The reality, of course, was anything but. It wasn’t that she was embarrassed by the size of her bank account or that she was titled (as opposed to entitled, a word Chloe would have banned from the English language if she’d been able), or that she frequently appeared in the pages of Tatler, Vogue, Vanity Fair, and the Sunday Times style section. She wasn’t about to deny there were certain perks to being an ‘It Girl.’ Chloe just felt that in order to make a maximum impact upon the world, it behooved her to play down the trappings of her undeniably charmed existence and focus on her boundless compassion and approachability – for Chloe felt herself to be extremely approachable, much more so than her siblings and any of the other ‘It Girls’ in her social milieu. She believed her open face and welcoming aura inspired the less fortunate to come and seek her assistance and care. There was nothing Chloe loved more than to be enveloped in the arms of the tragic and poverty-stricken, preferably brown-skinned and thousands of miles from her home turf. The English poor didn’t interest her. She couldn’t relate. She wouldn’t be caught dead in a town square, let alone an ASDA or a B&Q. Not that she necessarily related to Bangladeshi sweatshop workers, Sudanese victims of FGM, or ISIS widows stuck in refugee camps in Syria…she didn’t. But she had a foundation (S.A.S.S.) dedicated to exposing and improving the plight of sweatshop workers in countries where such horrors existed, and to Chloe’s (albeit limited) knowledge, sweatshops simply didn’t exist in the UK, at least not anymore. If they had, perhaps she would feel differently. Probably not. Chloe Templeton’s psyche was tempered by post-colonial guilt.
But no amount of compassion – real or otherwise – could help Chloe come to terms with what she feared was happening to her family. Guy was a disaster, yes, but if anything he was merely the tip of the iceberg. Chloe saw herself as the Titanic and the path before her was a veritable minefield of icebergs larger and deadlier than anything Guy and his failed business and financial ventures could throw her way. Of foremost concern (naturally) was what would happen once her father finally gave up the ghost, the inevitability of which seemed more definite with each day since his collapse. Chloe couldn’t bring herself to think about how she might react when Lord Carleton finally expired. The very notion gave Chloe hives. She knew there would be a power grab: with so much money and property at stake, not to mention a business portfolio valued at least in the hundreds of billions, how could there not be? It wasn’t that Chloe expected to benefit from Lord Carleton’s death. (She wouldn’t dare allow herself such mercenary aspirations!) She simply didn’t want her father’s legacy to fall into the wrong hands, namely those of an outsider, specifically those of one Lady Eliza Brookings.
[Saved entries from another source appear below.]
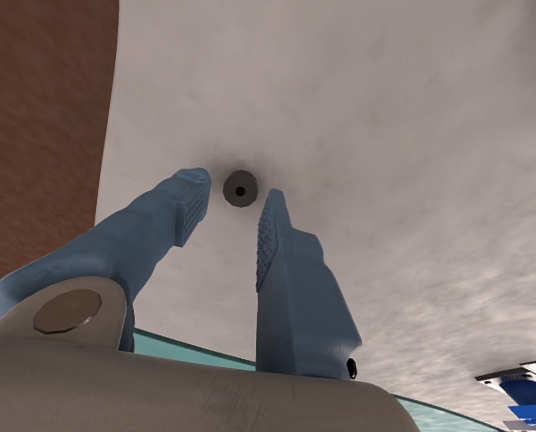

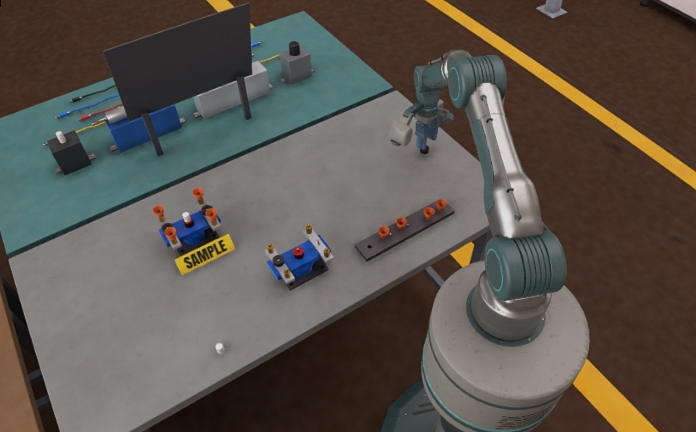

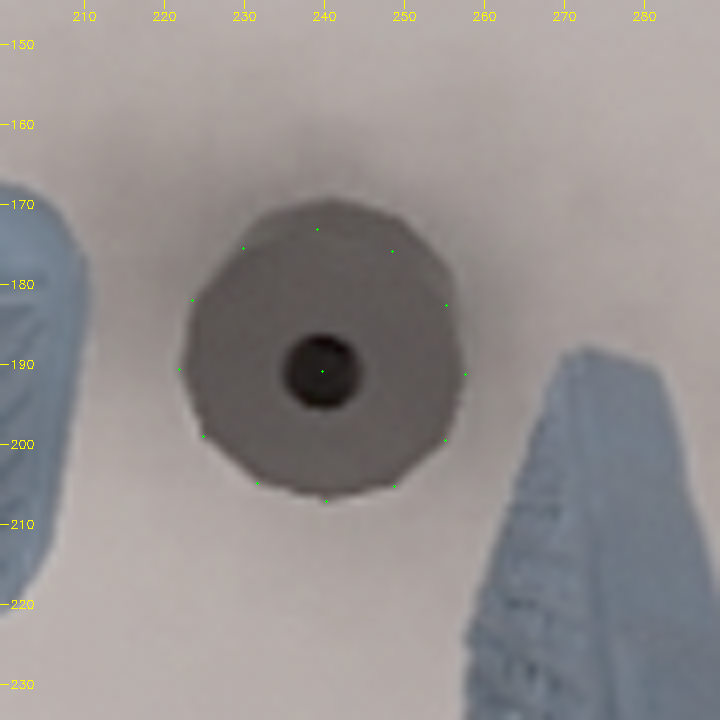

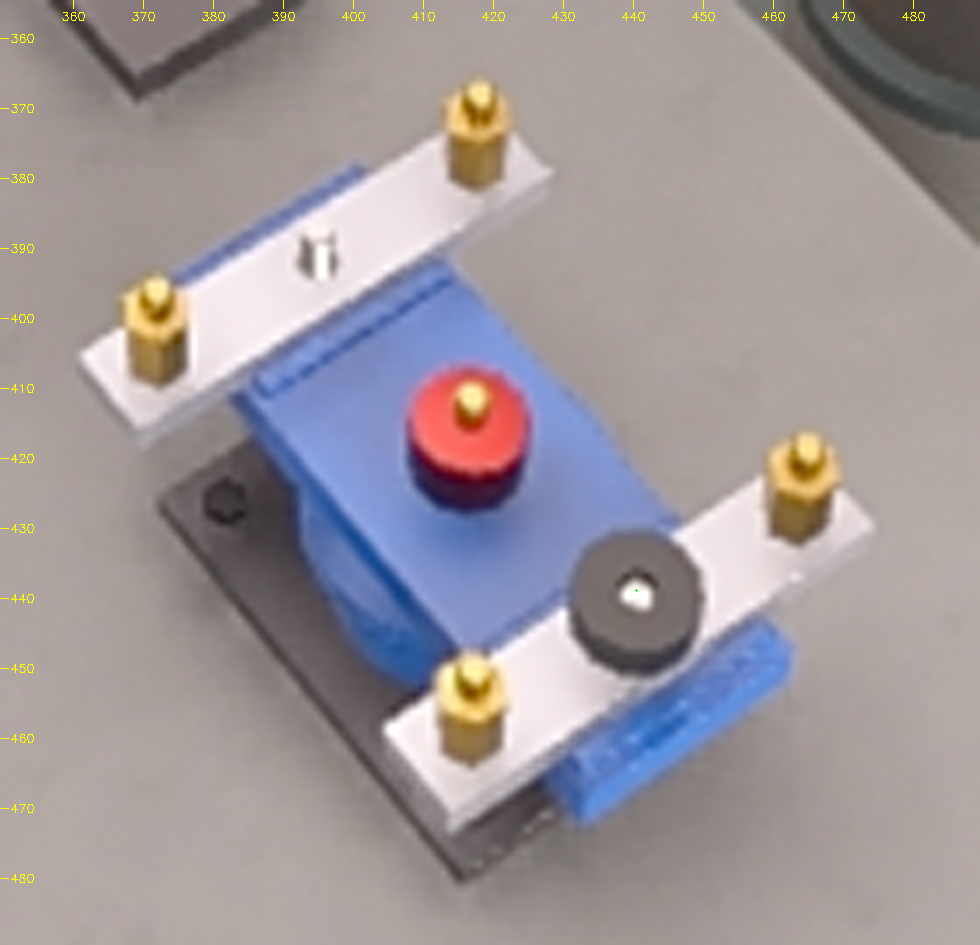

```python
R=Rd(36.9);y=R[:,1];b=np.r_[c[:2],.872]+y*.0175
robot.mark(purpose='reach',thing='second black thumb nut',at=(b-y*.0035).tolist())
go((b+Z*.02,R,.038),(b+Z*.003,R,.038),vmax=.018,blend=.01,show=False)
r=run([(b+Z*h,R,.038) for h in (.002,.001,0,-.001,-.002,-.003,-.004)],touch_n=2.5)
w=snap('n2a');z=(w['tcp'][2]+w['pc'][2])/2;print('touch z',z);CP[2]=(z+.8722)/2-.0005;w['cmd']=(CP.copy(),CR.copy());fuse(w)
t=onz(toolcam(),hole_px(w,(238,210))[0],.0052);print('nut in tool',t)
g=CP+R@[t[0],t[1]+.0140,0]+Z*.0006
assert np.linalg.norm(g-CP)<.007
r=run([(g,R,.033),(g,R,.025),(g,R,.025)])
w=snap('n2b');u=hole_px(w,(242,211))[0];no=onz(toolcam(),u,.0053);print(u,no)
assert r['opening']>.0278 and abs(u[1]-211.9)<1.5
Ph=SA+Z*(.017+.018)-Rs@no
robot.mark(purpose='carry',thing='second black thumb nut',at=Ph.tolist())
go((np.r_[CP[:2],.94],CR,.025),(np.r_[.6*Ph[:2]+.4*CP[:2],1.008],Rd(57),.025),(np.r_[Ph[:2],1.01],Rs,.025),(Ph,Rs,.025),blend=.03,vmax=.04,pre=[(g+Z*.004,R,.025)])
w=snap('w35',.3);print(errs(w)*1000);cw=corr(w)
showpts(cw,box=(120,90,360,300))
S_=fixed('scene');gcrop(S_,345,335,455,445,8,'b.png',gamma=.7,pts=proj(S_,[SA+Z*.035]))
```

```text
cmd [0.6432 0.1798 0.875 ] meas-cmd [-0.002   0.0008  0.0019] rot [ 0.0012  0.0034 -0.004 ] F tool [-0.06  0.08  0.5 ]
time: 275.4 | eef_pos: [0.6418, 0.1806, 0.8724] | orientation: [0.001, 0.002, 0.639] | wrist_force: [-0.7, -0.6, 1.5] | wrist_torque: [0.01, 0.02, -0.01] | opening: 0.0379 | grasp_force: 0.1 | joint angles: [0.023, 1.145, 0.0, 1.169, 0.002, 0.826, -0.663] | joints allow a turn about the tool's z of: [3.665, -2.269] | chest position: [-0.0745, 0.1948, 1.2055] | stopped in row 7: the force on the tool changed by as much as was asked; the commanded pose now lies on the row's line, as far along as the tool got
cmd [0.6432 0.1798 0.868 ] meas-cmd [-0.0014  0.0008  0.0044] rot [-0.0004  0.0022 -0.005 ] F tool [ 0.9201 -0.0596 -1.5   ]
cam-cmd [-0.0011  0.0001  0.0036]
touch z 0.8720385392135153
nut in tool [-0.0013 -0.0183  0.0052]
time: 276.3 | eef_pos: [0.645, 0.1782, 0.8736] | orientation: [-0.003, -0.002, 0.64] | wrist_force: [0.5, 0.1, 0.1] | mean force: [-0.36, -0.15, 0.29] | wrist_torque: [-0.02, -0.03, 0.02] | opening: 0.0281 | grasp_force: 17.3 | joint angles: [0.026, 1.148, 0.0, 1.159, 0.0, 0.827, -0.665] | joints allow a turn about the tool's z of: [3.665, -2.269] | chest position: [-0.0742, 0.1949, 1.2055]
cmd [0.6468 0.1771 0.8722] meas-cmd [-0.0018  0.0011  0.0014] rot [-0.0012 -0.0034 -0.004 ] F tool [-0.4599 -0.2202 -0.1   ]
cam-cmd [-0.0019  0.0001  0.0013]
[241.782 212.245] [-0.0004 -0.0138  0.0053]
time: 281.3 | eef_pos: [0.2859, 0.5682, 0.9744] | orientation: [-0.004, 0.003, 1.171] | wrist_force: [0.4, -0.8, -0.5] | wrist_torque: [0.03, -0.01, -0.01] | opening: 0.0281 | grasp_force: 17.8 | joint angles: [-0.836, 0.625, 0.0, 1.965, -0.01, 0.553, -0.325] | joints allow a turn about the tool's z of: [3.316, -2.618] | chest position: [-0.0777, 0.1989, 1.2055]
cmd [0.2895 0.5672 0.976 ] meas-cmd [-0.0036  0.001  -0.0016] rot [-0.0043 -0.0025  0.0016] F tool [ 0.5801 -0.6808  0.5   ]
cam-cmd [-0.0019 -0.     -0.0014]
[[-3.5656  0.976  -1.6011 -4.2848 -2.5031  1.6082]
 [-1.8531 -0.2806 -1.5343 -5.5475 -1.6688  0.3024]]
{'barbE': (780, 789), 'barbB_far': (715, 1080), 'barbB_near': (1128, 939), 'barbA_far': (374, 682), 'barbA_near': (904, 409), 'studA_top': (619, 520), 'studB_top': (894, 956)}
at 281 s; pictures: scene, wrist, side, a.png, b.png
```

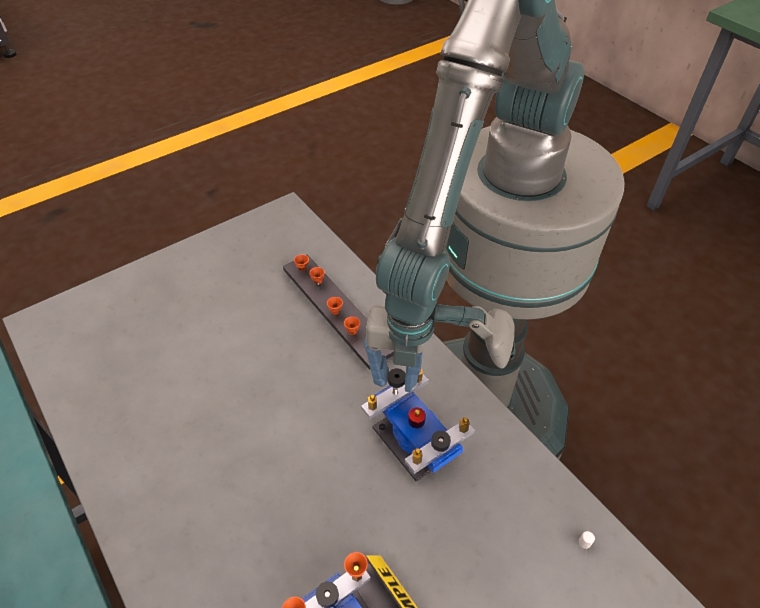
Lady Eliza was the stuff of Chloe’s waking nightmares. In this, if in nothing else, she and her older sister Diana were united. Yes, if what her mother, the late and much lamented Lady Fiona, had said about the circumstances surrounding Lady Eliza’s entering their lives was true – that it wasn’t an affair in the traditional sense, but rather a sanctioned “intervention” arranged by Lady Fiona herself to assuage her husband Lord Carleton’s “voracious” sexual appetites – then, however much Chloe might object to such an arrangement on moral grounds, there was nothing illicit about Lady Eliza and Lord Carleton’s relationship that Chloe could easily pin on Lady Eliza for wrongdoing. That her dearly beloved mother had been a saint, there was no question. That Lady Fiona would approve of, let alone help facilitate, such a distasteful arrangement out of love for her husband, Chloe’s father, wasn’t entirely outside the realm of possibility. Chloe preferred, however, to believe that her mother had been the victim of coercion, that Lady Eliza had had her sights on Lord Carleton for years, and had used Lady Fiona’s illness as the impetus to pounce. Chloe didn’t know Lady Eliza well, but she was certainly well enough familiar with her to know without a doubt that Eliza was an unscrupulous opportunist who would lie, cheat, charm and steal to get what she wanted, regardless of family, illness, or just plain old-fashioned propriety. And once Chloe got a notion in her head – justified or otherwise – there was nothing that could or ever would convince her to believe any differently. It was this uncompromising belief in the rectitude of her own judgment that Chloe felt was the backbone of her philanthropic success. She had yet to be proven wrong.
Chloe’s mission to Goa had provided her a welcome distraction. She had been able to put any fears and misgivings she had about Lady Eliza on the back burner while she focused her attention on saving Guy. The fact that, in a sense, her mission had failed – for it was immediately clear that Guy had no intention of being saved by her or by anyone – hadn’t bothered Chloe to the extent that it might have done, had present circumstances been any less fraught. She had merely used the hours spent airborne reflecting on how horrid the conditions had been in Goa and banging out emails to the S.A.S.S. board on how they needed to make the Indian subcontinent their next focus. The street children that had run alongside the hired car that had taken her to and from the airport had caused Chloe no small amount of angst.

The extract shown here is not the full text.